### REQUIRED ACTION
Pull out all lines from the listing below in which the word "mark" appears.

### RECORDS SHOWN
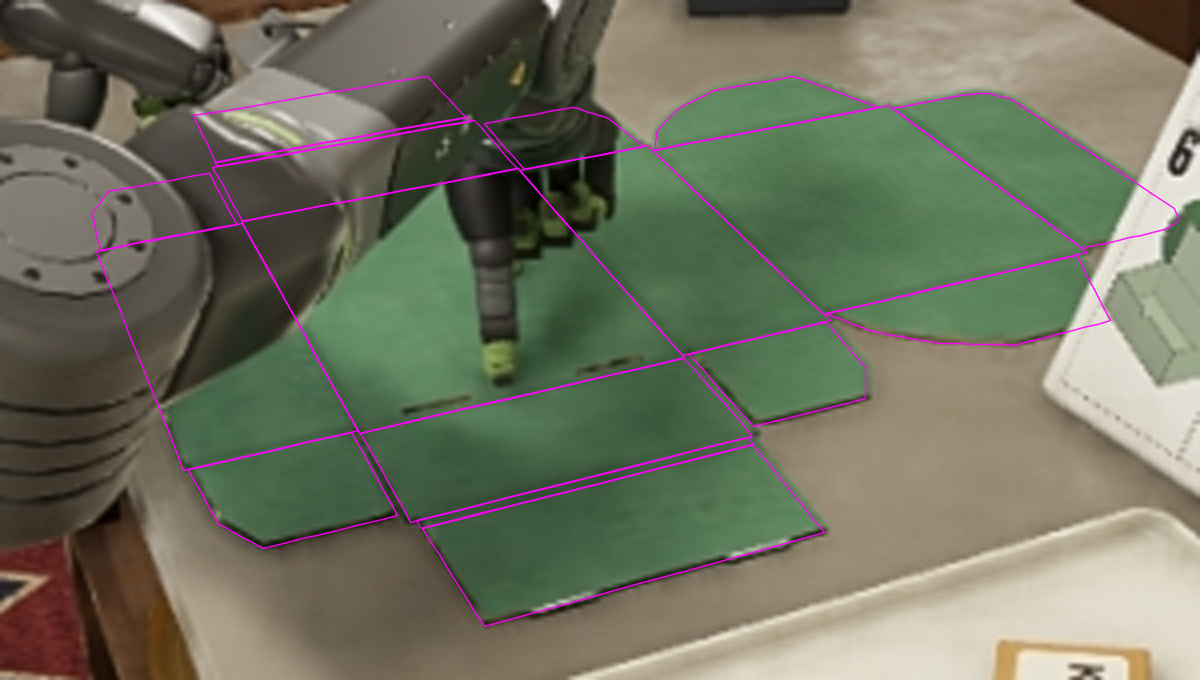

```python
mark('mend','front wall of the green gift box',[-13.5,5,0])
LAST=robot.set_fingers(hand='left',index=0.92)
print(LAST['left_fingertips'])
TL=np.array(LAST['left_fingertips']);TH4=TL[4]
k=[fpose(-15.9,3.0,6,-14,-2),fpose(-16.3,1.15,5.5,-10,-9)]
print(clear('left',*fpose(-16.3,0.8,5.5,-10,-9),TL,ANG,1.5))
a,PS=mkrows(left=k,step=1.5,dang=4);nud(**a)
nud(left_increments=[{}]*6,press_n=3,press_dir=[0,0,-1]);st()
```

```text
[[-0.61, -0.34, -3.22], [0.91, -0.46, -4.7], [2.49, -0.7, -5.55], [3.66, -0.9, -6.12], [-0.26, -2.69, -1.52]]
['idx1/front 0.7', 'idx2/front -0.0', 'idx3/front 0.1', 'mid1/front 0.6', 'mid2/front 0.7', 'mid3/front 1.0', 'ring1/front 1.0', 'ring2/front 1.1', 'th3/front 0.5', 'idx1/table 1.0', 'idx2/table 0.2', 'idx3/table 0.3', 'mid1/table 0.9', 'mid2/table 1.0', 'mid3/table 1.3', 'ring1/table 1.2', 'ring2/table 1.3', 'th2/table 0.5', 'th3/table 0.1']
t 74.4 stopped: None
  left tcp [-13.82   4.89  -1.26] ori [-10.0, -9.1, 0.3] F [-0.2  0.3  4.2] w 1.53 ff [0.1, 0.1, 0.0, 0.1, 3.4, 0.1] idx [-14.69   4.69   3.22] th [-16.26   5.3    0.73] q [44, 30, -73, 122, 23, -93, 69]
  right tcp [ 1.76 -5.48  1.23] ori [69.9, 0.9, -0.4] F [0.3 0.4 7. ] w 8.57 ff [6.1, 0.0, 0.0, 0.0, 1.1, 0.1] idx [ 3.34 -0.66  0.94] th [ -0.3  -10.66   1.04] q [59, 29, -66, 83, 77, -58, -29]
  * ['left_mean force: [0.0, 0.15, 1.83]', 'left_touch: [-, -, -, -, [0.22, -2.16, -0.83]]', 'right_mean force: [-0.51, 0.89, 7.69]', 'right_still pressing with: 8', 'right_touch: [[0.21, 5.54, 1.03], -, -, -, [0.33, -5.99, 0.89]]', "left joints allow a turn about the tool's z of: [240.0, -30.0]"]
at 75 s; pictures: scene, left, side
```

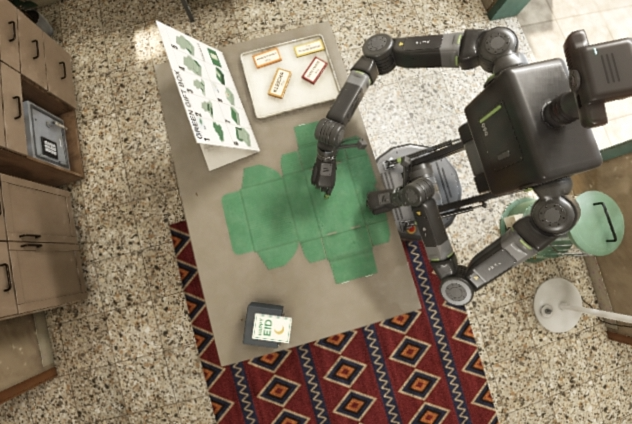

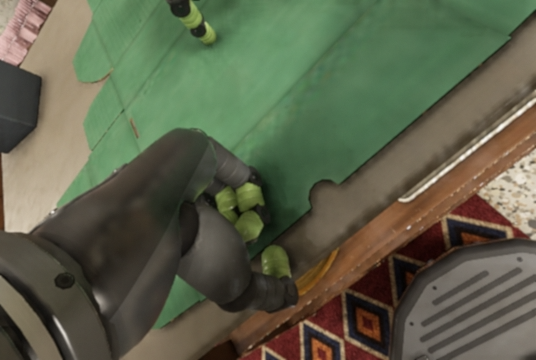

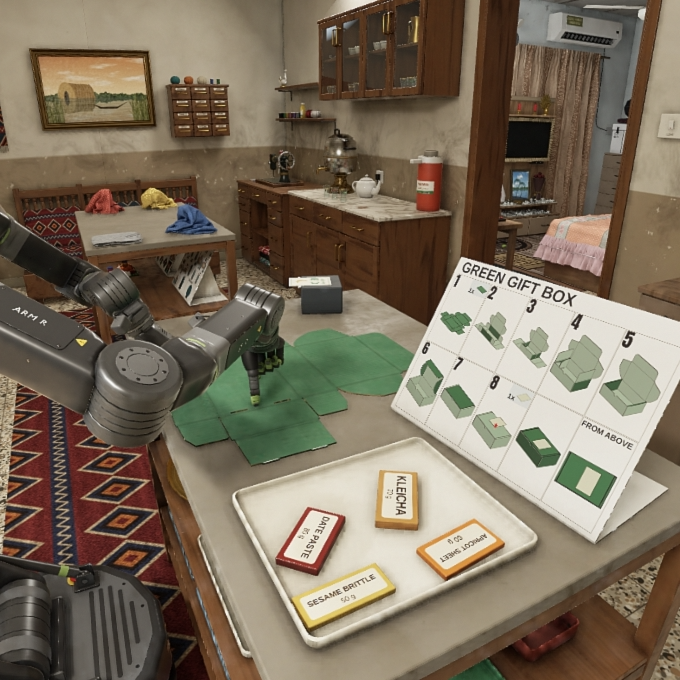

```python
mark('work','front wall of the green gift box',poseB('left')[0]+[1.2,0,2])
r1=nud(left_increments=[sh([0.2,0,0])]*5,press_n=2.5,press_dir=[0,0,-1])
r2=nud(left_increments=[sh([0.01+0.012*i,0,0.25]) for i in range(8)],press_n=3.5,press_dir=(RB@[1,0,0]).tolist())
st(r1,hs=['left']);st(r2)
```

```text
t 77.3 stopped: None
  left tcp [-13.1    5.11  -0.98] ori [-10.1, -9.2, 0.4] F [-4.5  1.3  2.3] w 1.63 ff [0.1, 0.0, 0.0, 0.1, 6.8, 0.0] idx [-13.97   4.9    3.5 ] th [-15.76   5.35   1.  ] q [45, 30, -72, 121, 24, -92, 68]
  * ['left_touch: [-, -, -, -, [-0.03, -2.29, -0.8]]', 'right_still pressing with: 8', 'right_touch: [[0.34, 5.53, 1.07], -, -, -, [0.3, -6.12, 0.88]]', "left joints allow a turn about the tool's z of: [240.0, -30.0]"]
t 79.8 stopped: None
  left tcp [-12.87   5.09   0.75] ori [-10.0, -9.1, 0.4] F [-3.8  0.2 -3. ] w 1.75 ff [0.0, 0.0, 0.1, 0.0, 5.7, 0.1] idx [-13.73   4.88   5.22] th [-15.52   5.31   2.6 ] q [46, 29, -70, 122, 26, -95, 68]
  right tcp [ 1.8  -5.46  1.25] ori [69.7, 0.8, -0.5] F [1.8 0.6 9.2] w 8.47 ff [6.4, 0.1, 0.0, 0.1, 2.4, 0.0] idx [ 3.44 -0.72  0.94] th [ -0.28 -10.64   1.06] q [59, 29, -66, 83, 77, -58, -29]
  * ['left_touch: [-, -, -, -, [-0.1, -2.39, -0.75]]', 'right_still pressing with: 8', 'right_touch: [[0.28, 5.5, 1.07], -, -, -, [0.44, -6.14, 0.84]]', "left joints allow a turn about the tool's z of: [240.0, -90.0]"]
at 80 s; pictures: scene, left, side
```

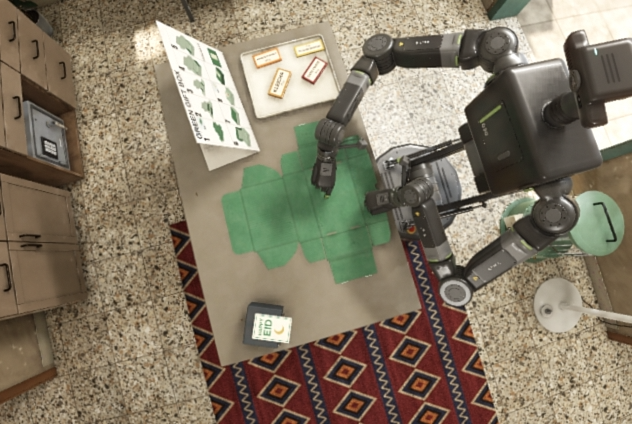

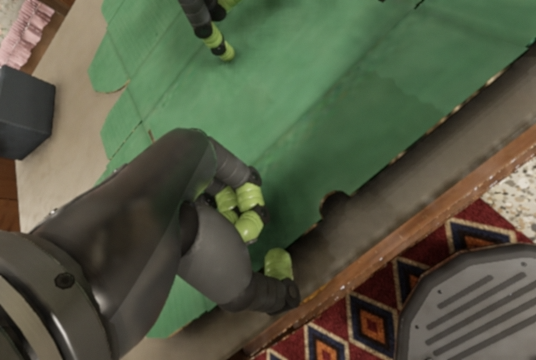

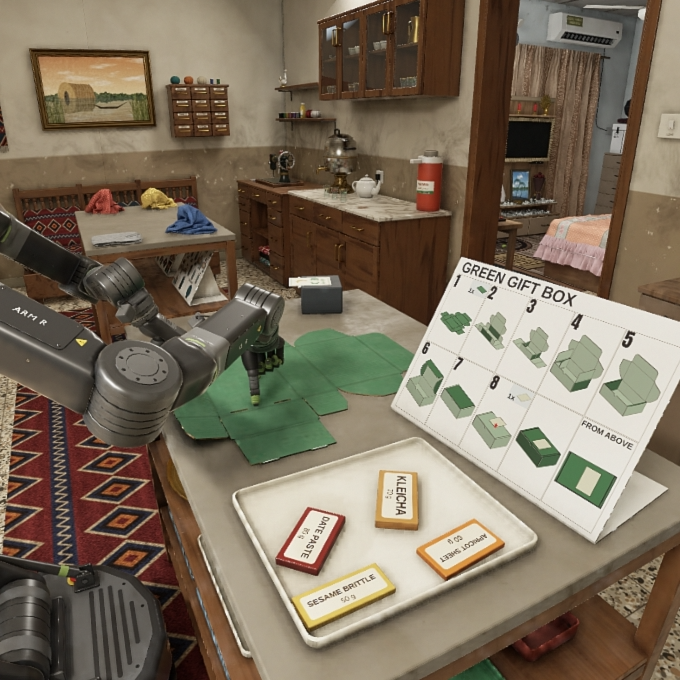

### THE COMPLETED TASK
mark('mend','front wall of the green gift box',[-13.5,5,0])
mark('work','front wall of the green gift box',poseB('left')[0]+[1.2,0,2])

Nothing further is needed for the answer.